もはや米国は、2014年にはサウジアラビアを抜いて世界最大の産油国になっている。一部では原油価格の下落によるコスト問題を指摘するアナリストもいるが、それは一過性の出来事にすぎないと思われる。値下げ競争が長引けば、当然 原油市場は持久戦の様相を呈するわけで、くわえて生産拠点を陸続きの南米に移しつつある米国の動向まで加味すれば、中東にとって、これまで治安を担ってきた米国のフェードアウトは致命的になりかねず・・すなわち、経済体力の面からも、治安の意味からも、この勝負は、やる前から米国の勝ちは動かないのである。

しかし、そうなると困るのは、じつは欧州諸国も同じで・・さしたる産業もなく、金融や為替・ブロック経済などのあらゆる利権が生命線の彼らにとって、この事態は死活問題となりうる。最近の移民受け入れについても、たんなる労働力の確保では? といった見方もあるくらいだから、この点が今後は、世界が最も憂慮するべき事項になるのは間違いないだろう。

なぜなら当然、いま現在も直接的かつ間接的に、欧州が紛争に関わってる事実は誰でも知るところだが、利権を失った彼らが、今後さらなる実力行使に出てくることも想像に難くないからである。つまりこれは、世界中の紛争は米国が一人勝ちすればするほど、より激しくなる! ということでもあるわけだ。
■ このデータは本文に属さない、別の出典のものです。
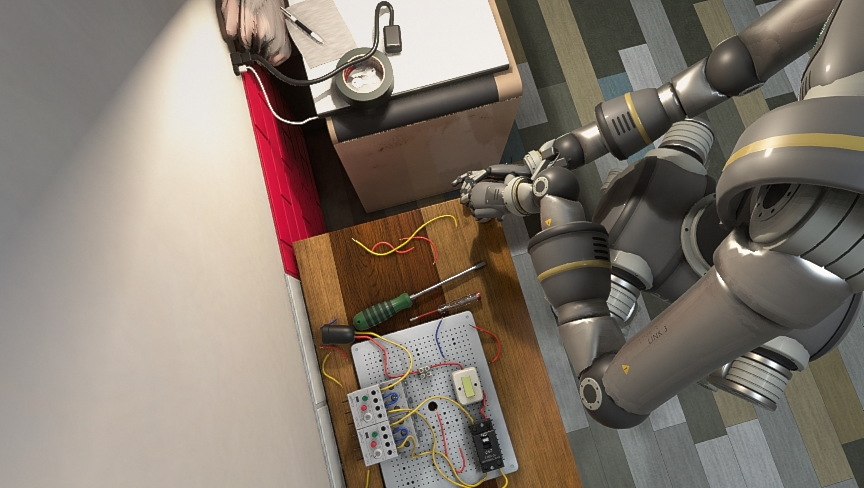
さらに中国の動向も気になる。筆者は10年ほど前から関係者に対し「中国へはもう進出すべきではない」と申し上げてきたが、近年は中国経済の失速も目に見えて顕著になってきた。ゼロ金利政策を解除した米国は、これからも段階的に利上げする見通しだが、相対的にドル高になれば、元は益々苦しくなってくる。

もちろん、これは一つの要因にすぎないが、大方の見方として、中国は将来的にロシアの経過をなぞる! というのがスタンダードであろう。ようするに、ソ連が崩壊したように、やがてはいくつかの国に分散されてゆくはずだが、はたして、この過程で、ソ連のような奇跡的かつ緩やかな分裂は再現されるのだろうか。かの国の民の大量流出や戦争・紛争は発生しないのだろうか。

米国の一人勝ちは良いが・・世界はくれぐれも、強面の欧州における経済不況と中国事情が合わせ技となり、あらぬ事態が起こらぬよう、今後も注視を怠らず、正確な未来予測を、細心の注意をはらいながら正確に実行してゆかねばならないが・・ここに懸念があるとすれば、いつもの米国の・・最初は良いのだが、どこか詰めが甘く、最後はぐちゃぐちゃにしてしまう習性かもしれないなぁ。と思ったりする。

いずれにしろ、米国寄りからの変化なんてあり得ない日本も、その民族的を生かして、なるべく世界が事を荒立てないよう、いろいろと、真の意味での貢献を成すべき時代に差し掛かっているのではなかろうか。

それはさておいても、近未来の予測としては・・一時の3分の1になってしまった原油価格は、第二のリーマンショックを引き起こす可能性もはらんでおり、経済に関して言えば、これはシリア・イラクチャイナリスクより大きな影響を及ぼすようにも感じられる。もはや成り行きを見守る時期は過ぎ・・あらゆる手だてをこうじるべき時に差し掛かってきたことだけは間違いなさそうだ。